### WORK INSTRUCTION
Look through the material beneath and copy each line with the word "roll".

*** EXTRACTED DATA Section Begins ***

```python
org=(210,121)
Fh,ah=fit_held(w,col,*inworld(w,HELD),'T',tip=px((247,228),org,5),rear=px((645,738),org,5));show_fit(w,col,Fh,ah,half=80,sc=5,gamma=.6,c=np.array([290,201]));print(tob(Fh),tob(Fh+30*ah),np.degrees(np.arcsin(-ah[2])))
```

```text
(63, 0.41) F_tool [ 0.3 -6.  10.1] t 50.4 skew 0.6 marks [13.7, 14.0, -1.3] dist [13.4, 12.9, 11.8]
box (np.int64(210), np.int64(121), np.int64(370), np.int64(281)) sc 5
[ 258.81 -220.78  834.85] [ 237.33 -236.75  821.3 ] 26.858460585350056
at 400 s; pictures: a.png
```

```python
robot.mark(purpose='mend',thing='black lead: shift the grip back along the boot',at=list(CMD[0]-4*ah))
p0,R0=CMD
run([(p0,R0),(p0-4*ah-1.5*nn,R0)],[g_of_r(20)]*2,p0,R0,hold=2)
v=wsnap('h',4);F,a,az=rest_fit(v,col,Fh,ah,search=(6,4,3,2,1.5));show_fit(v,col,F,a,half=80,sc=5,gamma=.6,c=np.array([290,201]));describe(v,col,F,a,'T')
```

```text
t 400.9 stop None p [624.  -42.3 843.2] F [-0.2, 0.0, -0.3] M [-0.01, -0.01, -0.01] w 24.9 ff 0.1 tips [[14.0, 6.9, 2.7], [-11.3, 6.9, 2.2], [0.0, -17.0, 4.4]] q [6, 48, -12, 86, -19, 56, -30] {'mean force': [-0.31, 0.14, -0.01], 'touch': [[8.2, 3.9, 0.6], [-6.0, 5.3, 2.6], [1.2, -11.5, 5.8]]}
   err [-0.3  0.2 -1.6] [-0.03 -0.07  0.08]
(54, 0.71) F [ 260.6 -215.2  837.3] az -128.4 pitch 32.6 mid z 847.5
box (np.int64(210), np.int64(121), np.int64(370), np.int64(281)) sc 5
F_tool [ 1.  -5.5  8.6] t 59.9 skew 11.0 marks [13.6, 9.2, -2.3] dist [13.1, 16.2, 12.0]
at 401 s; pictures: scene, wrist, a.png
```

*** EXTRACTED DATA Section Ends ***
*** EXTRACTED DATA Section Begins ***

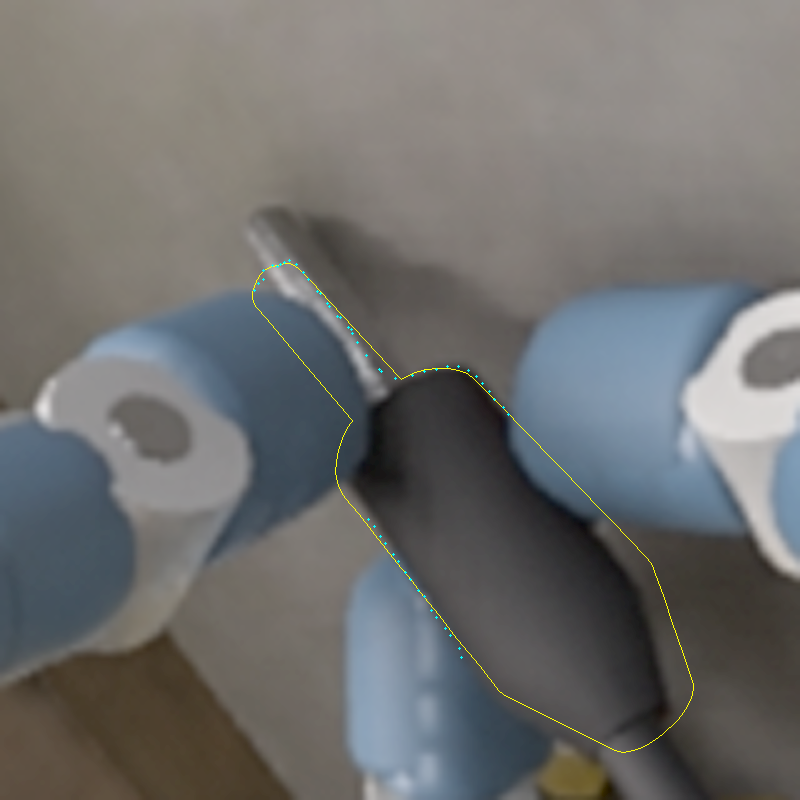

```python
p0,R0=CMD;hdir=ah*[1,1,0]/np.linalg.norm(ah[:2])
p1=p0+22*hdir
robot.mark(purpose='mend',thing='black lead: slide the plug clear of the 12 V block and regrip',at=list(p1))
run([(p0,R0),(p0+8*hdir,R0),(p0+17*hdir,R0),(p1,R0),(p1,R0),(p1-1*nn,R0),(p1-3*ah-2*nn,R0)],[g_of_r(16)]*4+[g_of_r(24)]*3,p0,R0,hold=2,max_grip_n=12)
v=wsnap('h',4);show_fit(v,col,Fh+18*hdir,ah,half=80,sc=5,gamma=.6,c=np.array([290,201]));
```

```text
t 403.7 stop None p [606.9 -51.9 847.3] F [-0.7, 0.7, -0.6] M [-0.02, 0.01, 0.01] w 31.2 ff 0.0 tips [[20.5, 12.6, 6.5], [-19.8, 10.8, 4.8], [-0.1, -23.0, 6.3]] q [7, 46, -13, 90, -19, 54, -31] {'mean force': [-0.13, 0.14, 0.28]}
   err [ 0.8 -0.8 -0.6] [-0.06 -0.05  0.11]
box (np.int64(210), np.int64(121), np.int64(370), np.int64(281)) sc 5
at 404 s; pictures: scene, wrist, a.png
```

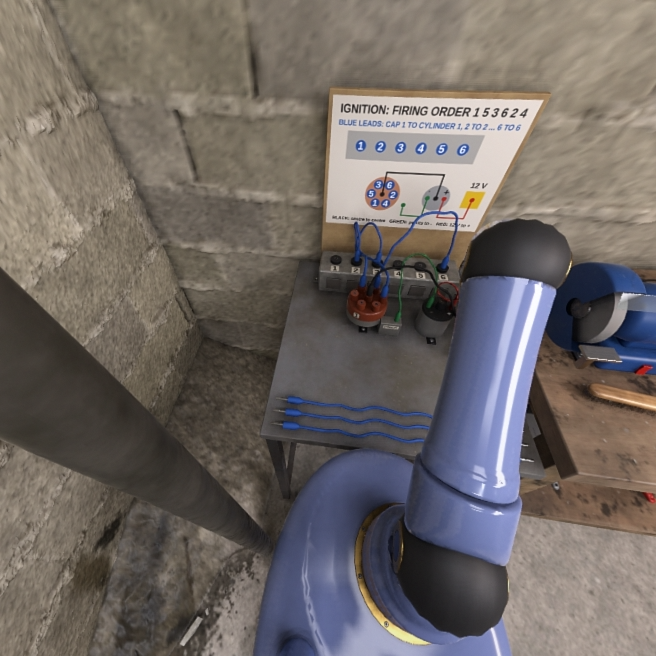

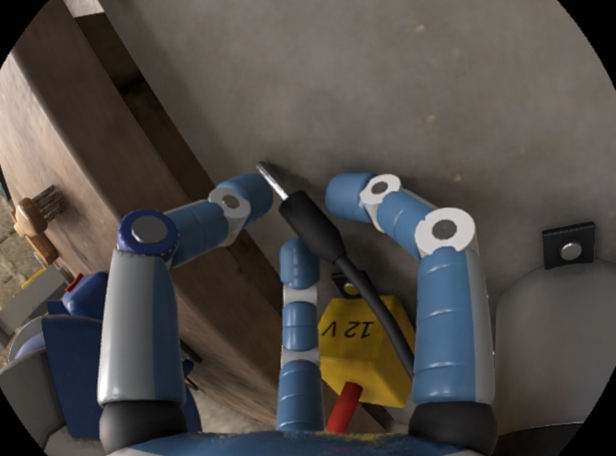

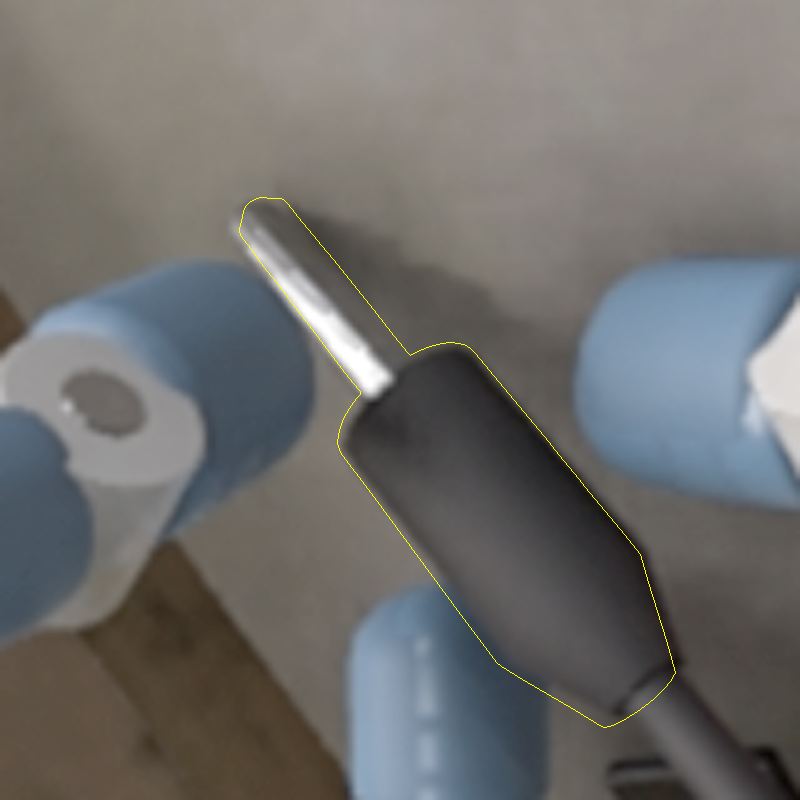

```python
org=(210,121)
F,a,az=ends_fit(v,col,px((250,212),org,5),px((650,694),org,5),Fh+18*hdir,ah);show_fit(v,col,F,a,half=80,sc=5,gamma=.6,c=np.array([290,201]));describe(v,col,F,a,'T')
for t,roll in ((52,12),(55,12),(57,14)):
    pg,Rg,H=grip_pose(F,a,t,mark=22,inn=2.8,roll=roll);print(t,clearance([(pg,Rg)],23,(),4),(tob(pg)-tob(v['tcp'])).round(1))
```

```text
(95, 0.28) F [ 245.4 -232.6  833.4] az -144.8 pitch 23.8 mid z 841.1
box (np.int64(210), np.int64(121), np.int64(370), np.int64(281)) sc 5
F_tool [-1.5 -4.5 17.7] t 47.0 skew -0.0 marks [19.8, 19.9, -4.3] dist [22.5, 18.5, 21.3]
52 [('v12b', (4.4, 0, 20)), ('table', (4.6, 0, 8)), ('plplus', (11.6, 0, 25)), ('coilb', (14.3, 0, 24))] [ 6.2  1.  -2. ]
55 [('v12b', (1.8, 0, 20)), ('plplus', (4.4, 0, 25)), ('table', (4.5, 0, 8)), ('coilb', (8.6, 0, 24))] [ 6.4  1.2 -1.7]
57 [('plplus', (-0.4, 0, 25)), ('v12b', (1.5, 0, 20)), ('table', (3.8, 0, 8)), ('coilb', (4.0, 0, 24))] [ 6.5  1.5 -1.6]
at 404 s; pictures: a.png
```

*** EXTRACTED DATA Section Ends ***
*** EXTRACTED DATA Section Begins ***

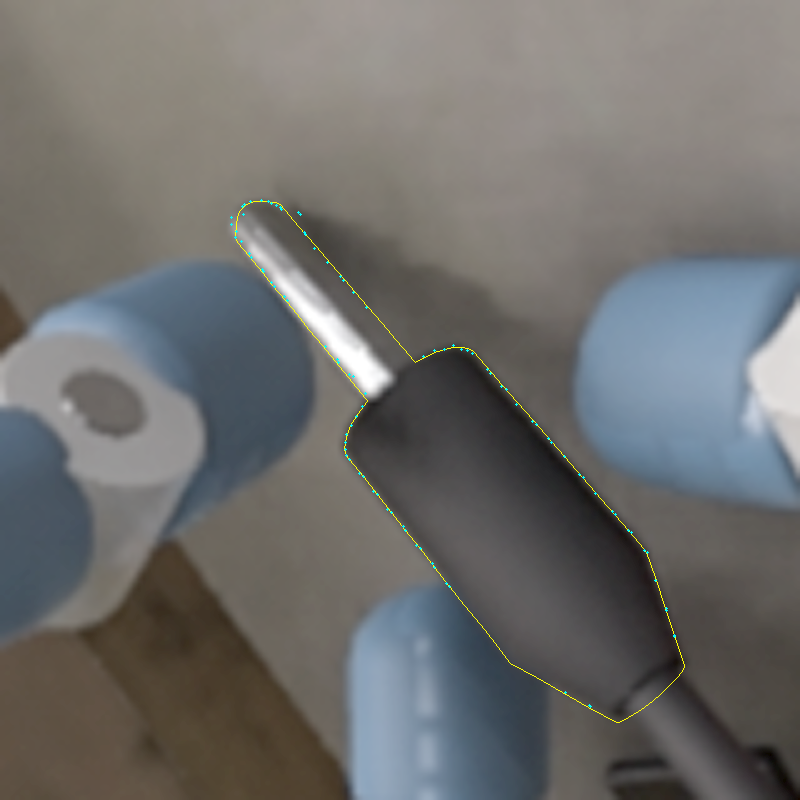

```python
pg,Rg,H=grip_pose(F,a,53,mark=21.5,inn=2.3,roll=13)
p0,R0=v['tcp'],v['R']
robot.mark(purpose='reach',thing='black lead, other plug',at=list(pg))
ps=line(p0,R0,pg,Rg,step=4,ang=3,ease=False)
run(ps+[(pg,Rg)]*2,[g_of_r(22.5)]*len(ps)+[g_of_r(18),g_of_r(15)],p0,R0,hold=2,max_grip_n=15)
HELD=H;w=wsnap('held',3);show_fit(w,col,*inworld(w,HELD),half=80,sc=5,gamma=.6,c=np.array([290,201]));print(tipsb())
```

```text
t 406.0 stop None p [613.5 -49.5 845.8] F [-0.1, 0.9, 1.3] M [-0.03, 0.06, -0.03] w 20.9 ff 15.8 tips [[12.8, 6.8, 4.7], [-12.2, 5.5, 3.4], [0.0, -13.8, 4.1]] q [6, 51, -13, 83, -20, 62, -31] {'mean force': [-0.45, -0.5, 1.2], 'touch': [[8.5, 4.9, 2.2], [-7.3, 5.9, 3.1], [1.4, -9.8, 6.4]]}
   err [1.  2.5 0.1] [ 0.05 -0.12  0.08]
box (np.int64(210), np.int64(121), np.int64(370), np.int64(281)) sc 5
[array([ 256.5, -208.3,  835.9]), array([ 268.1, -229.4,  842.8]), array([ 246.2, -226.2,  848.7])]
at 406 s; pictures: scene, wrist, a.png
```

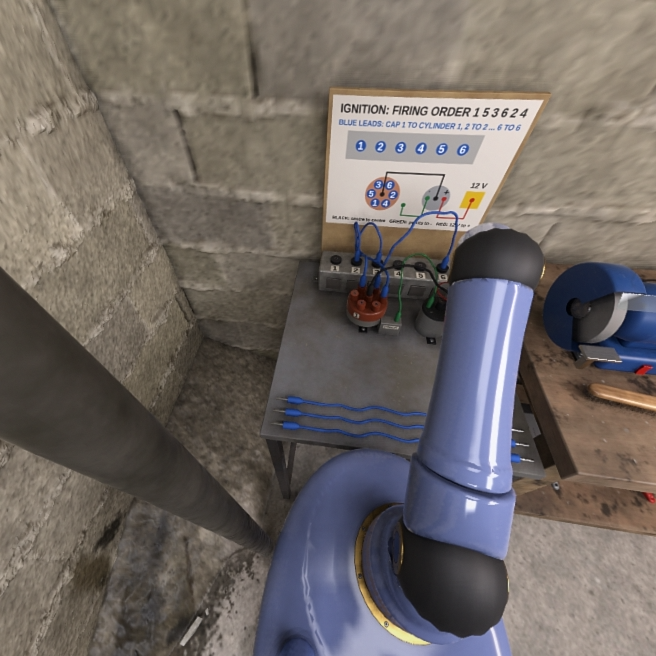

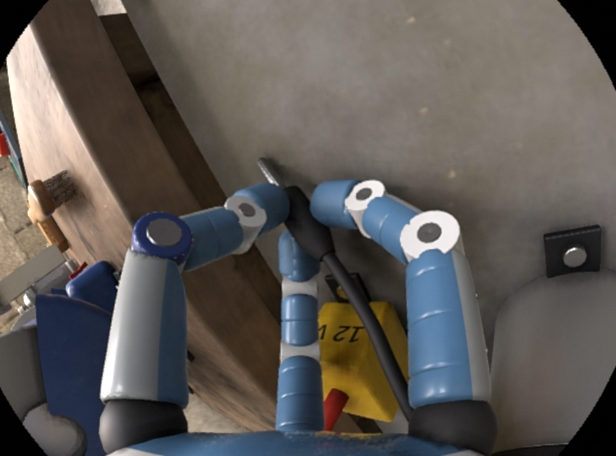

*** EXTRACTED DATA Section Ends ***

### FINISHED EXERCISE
for t,roll in ((52,12),(55,12),(57,14)):
    pg,Rg,H=grip_pose(F,a,t,mark=22,inn=2.8,roll=roll);print(t,clearance([(pg,Rg)],23,(),4),(tob(pg)-tob(v['tcp'])).round(1))
pg,Rg,H=grip_pose(F,a,53,mark=21.5,inn=2.3,roll=13)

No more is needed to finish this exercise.